Абстрактно полагаться на социальное государство нельзя

1 741


ИНТЕРВЬЮ

30.07.2018 ТАТЬЯНА ГУРОВА «Эксперт» №30-33 (1084) 23 июля 2018

«Если ты живешь на земле, которая не эксплуатируется, а раньше твоим предкам эта земля приносила продукт, которым они жили, с моей точки зрения, ты неправ»

В связи с пенсионной реформой, которая нам предстоит, возникает вопрос: можно ли говорить о конце социального государства — и у нас, и в мире? Верно ли, что государства больше не могут нести на себе социальные обязательства в том объеме, который они приняли в период Славного тридцатилетия? И является ли это расставание с социальной функцией следствием малодушия элит или каким-то более объективным процессом? Радикальные противники пенсионной реформы считают, что государство ни в коем случае не должно снижать свои социальные обязательства. Не должны, и всё. Радикальные ее сторонники утверждают, что раз денег не хватает, то нечего стимулировать иждивенческие настроения, пусть крутятся, как хотят: знали же они, что не вечно будут молодыми. Да и вообще, социальное государство — устаревшее понятие, современный мир требует от человека ответственности, инициативности, базируется на человеческом капитале, который вроде как доступен всем, но не все могут его взять.

Этот спор бессмысленный, поскольку субъект, о котором говорят, сегодня не определен, потому что не определена его функциональность. Если говорить по-дилетантски, то было время, когда государство реализовало только одну функцию — безопасность территории. Потом появилась вторая — соблюдение закона. Потом третья — стратегическое, политическое и экономическое развитие. Потом четвертая — обеспечение движения к равным возможностям гражданам. За эти четыре функции люди конца XX — начала XXI века платили государству налоги. Теперь кто-то от имени государства говорит нам: «Стоп, я не хочу и не могу больше осуществлять функцию равенства». Окей. Но тогда возникает вопрос: а предыдущую, стратегическое развитие? Тоже нет? А право? А безопасность? И если элиты по собственной инициативе, ни с кем не советуясь, начинают отматывать назад, то возникает вопрос: где они остановятся? Вопрос может показаться чрезмерным, но именно он в сердце проблемы.

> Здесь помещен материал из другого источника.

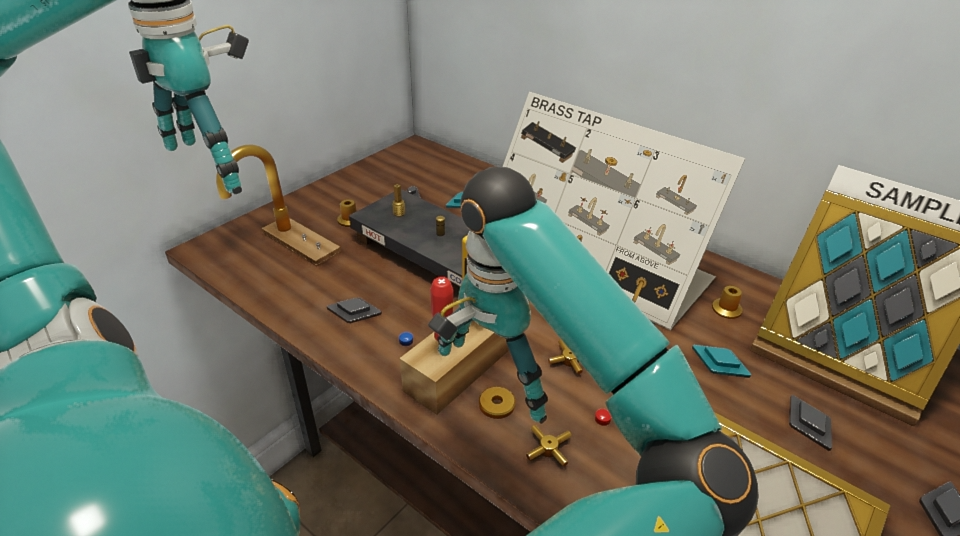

О социальной дилемме современного государства и о проблеме ответственности современного человека мы разговариваем с членом Высшего совета партии «Единая Россия» Владимиром Плигиным.

— Владимир Николаевич, лет десять назад в интервью нашему журналу вы рассказывали об одной очень богатой даме из Египта, которая могла бы жить где угодно, но, чувствуя свою ответственность перед нацией, народом, страной, жила в своей стране и ее и пыталась обустраивать. И тогда мы говорили, что было бы хорошо, чтобы и в России элита стала такой же ответственной. За эти годы мы достигли искомого?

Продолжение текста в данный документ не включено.